I'd recommend using it to be honest as it all helps on saving electricity cost if the computer is idle or not working very hard. Whenever any workload is put on the CPU is just will instantly use the higher multi clocking back up to your high clock, i.e.
300 FSB x 6 = 1.8ghz
300 FSB x 9 = 2.7ghz
A lot of people on forums will tell you to turn it straight off when overclocking as it can affect stability. Whilst this is true - it can - it depends if you want to run with it on or not. What some people find is that speedstep can affect stability at idle, as some motherboards don't compensate for your overvolt when running down clocked at the lower multi. I have this problem currently with my quad core q6600. If I turn speedstep on and keep my clock at 400 x 9 = 3.6ghz I can pass prime tests overnight and run stress tests all day long and it will pass fine. But then occasionally at idle it will lock up because even running at lower 6 x multi it's still 2.4ghz which uses the stock 1.225 vcore; it would normally be 300 x 6 = 1.8ghz (I think)
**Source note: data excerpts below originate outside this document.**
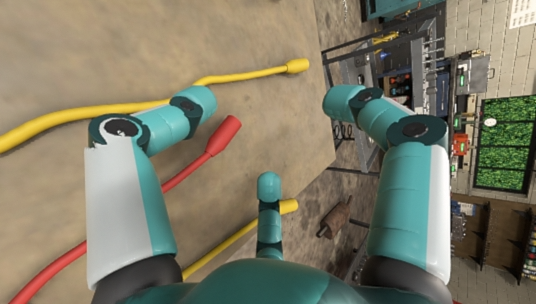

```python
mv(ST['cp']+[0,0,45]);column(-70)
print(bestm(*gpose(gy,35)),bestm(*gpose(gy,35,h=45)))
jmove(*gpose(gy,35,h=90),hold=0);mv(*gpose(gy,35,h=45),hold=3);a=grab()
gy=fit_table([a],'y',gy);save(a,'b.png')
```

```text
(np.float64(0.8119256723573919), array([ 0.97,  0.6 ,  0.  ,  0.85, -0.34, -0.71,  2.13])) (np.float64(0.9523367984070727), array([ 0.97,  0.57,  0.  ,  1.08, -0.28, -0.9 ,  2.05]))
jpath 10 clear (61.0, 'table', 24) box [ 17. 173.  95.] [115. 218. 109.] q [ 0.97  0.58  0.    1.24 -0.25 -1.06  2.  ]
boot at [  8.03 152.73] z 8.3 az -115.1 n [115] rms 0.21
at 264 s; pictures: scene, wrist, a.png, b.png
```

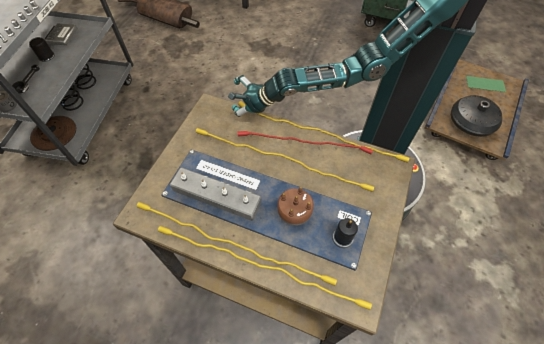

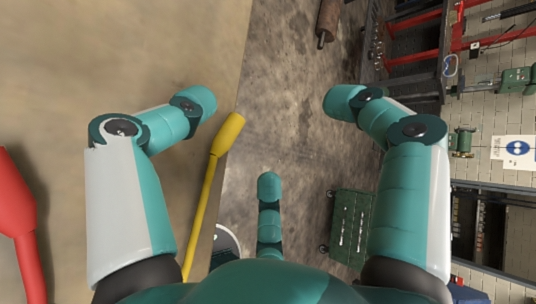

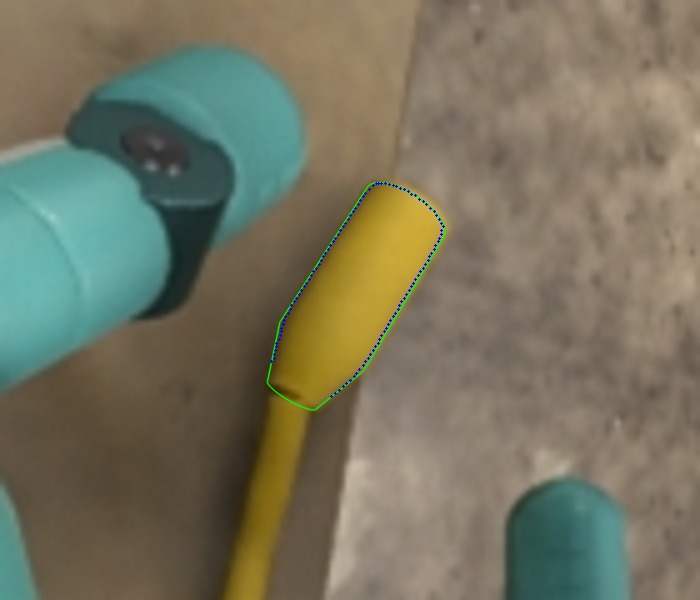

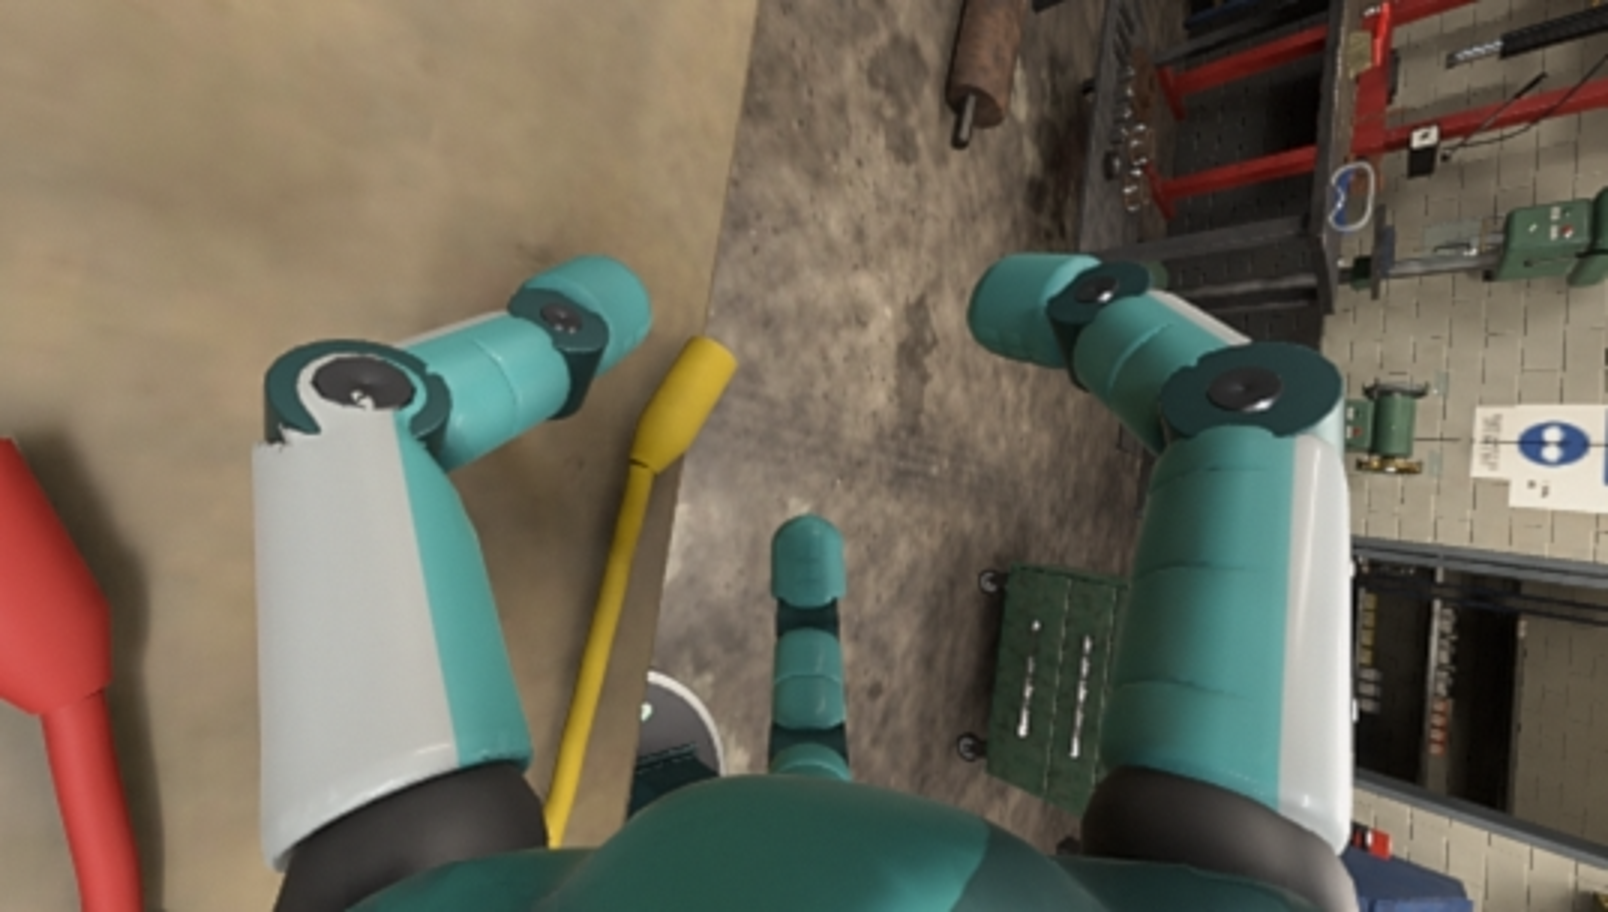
So I either turn speedstep off or just wind my clock down to 3.51ghz and all is good.
You also need to account for vdroop. This is where the voltage you set for the CPU in the BIOS might be say 1.45v but in windows monitoring utilities they are reported as say 1.39v under load. This is due to vdroop and sometimes you have to up the voltage to compensate.
You also mentioned northbridge voltage. You may well need to up that to maintain stability. In fact, this looks a particularly good candidate for your stability issues, as this will affect memory stability as well. check you rmemory is running at the right volts. Too many volts can often be worse than too little. Try slackening the timings and keeping it running below spec with multipliers to eliminate the memory being the bottleneck if possible. i.e. Find out the highest your CPU will go first.
I have a e2180 that just came out of my PC waiting to be sold actually. It did 3.4-3.6ghz but I ran it 24/7 at 3.2ghz with 1.35v I seem to recall.
Hope this helps.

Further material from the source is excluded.